Focusing on unemployment isn't the key to fueling innovation and job growth
How can we be expected to grow and create jobs, many executives wonder, when we are shrinking?
Despite a slight easing on the unemployment rate, a quarter million Americans lost their jobs last month, and job prospects for those out of work look bleak for the foreseeable future. Policymakers and citizens alike are concerned with how we can reduce the rate of unemployment—no easy feat when balanced with the need to slash expenses.
However, focusing on unemployment is exactly the wrong thing to do. Yes, the numbers are staggering. But they only tell part of the story, and they do not offer a solution for relieving the economic chaos.
Instead, there is a more effective way to grow—a way that is free, does not rely on a government bailout, and has the potential for massive societal impact. American executives should turn to the 140 million who have jobs, and find practical ways to inspire them in their work, to empower them to innovate us out of a mess.
Based on extensive, long-term research, Gallup has determined that less than 30% of the corporate workforce is truly engaged in its work. That's less than 30% of employees who work with passion and feel a profound connection to their companies. Yet employee engagement leads to increased customer engagement, which leads to real revenues and, eventually, more job opportunities for others.
Unfortunately, it seems that amid the crush of an urgent economic reality, executives and managers have overlooked some elementary tasks, such as making sure employees know what is expected of them and allowing them to use their talents in their roles.

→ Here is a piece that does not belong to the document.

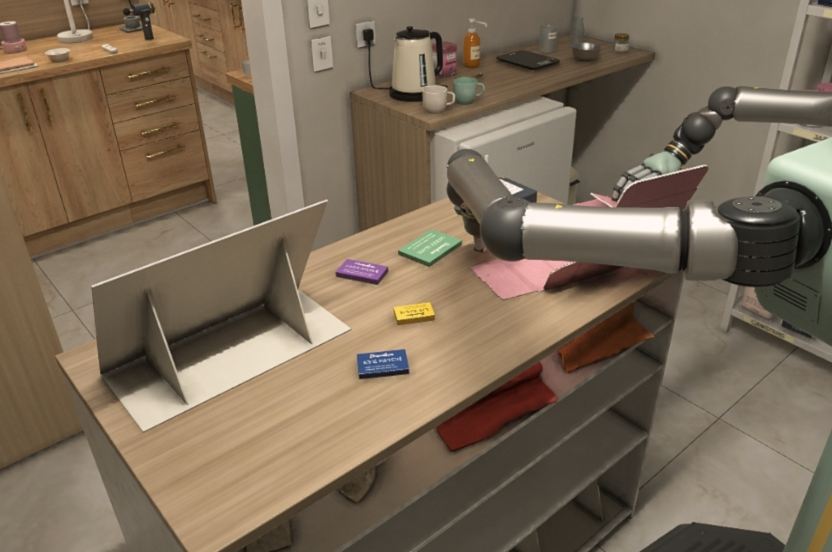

Yet the need to engage employees better is especially crucial during a recession, when mantras such as "do more with less" can madden employees who must pick up extra duties after their colleagues are laid off, but who are offered no tangible financial incentive to innovate.

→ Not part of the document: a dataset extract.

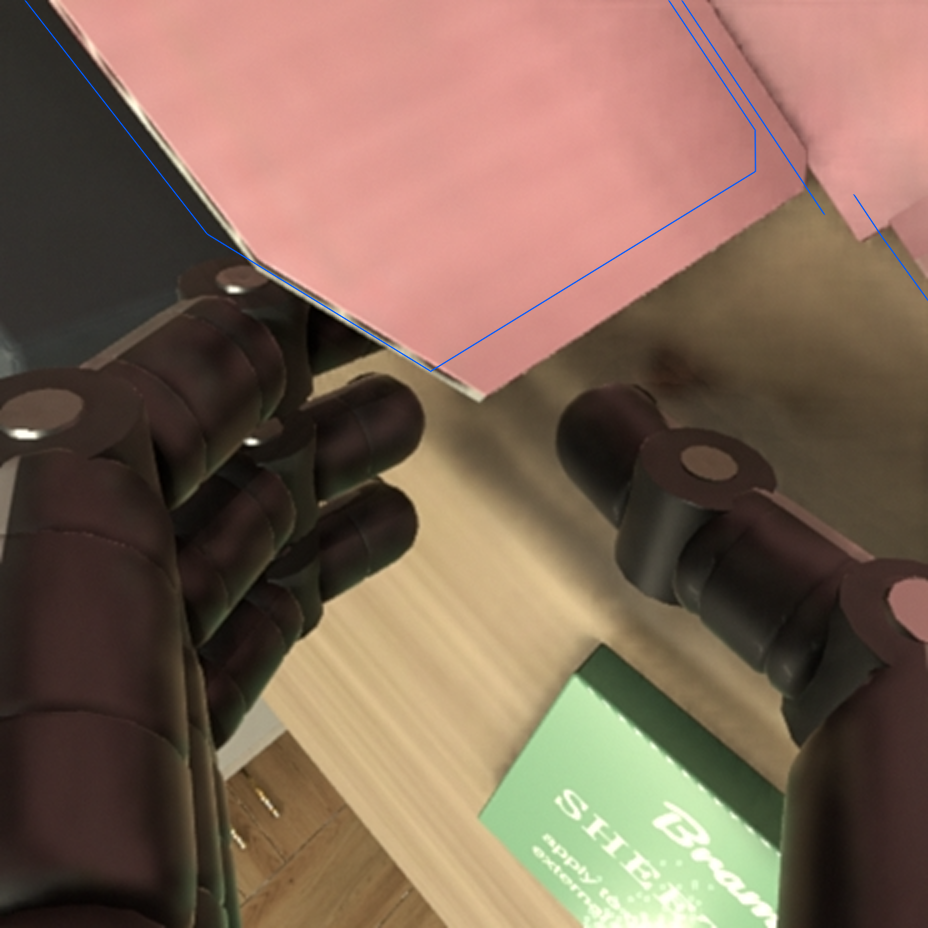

Engagement serves as an intangible incentive — one that can be more valuable than any money can provide.
LEARNING FROM BEST BUY
Take, for example, one store in the multibillion-dollar electronics retail chain, Best Buy (BBY). Executives evaluated employee engagement and discovered the store was middling at best. The poor score was affecting morale, employee turnover, and store profits.
After polling the employees for solutions, the management implemented some significant institutional changes, like a "team close," so all team members felt jointly responsible for the nightly store closing, and not just an unlucky few.

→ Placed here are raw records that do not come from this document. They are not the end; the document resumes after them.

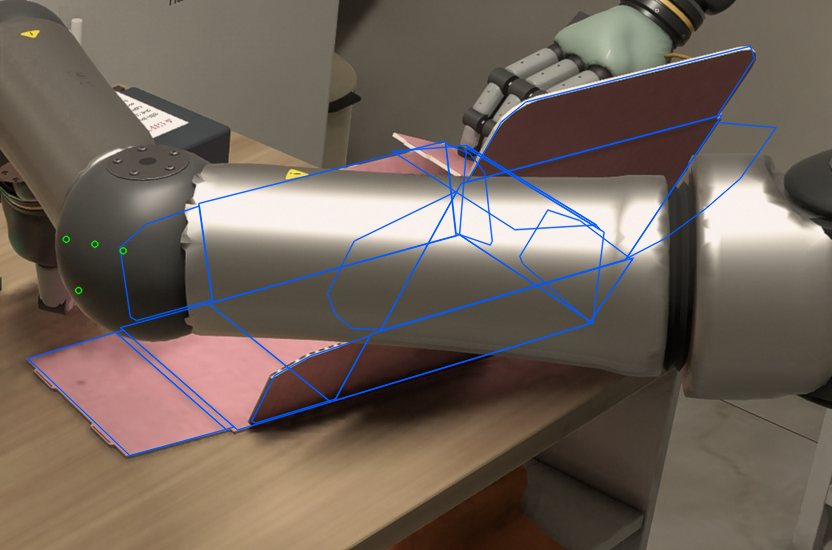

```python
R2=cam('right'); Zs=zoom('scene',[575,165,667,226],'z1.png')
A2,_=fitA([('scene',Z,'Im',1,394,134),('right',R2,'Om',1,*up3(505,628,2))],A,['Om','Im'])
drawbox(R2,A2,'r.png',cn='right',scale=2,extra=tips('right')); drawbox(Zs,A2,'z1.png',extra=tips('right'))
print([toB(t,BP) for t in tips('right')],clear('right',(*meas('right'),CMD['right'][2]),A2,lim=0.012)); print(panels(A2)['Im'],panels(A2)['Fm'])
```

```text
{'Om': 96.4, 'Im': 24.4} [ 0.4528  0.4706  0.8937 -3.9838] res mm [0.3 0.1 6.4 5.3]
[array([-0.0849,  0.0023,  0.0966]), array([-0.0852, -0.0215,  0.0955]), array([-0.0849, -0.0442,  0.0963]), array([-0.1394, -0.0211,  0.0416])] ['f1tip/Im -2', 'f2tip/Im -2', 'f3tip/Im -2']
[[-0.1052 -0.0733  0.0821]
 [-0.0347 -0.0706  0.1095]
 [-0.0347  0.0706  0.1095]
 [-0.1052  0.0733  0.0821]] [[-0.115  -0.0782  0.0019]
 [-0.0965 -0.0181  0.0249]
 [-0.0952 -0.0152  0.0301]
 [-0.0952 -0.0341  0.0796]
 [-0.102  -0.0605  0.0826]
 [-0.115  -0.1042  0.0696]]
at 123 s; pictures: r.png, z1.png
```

As a result of management's listening and making some bold decisions, employee engagement improved, and the store substantially lowered employee turnover and increased profits. Then, the changes were scaled across the 1,200-store chain. For every one-tenth-of-a-point increase in employee engagement, each Best Buy store increased profits by $100,000 a year.
So consider all of those who aren't inspired to put their hearts into their work. Worse, nearly 20% are "actively disengaged," trying to undermine others' productive work. This is not merely a caricature of Office Space or Dilbert. Tens of millions of people deliberately clock in every day with the intention of holding back U.S. corporations' ability to compete and innovate.
This is a shame—and yet it is an opportunity too.
Consider this a call to arms for all leaders. Imagine the results if we were to double employee engagement at our organizations within 18 months, from 30% to 60%. Through a disciplined effort to increase the connection and commitment of our employed workers, our organizations can innovate and create new solutions. This is the surest way to lower those devastating unemployment numbers. And we have no excuse—not even a bad economy.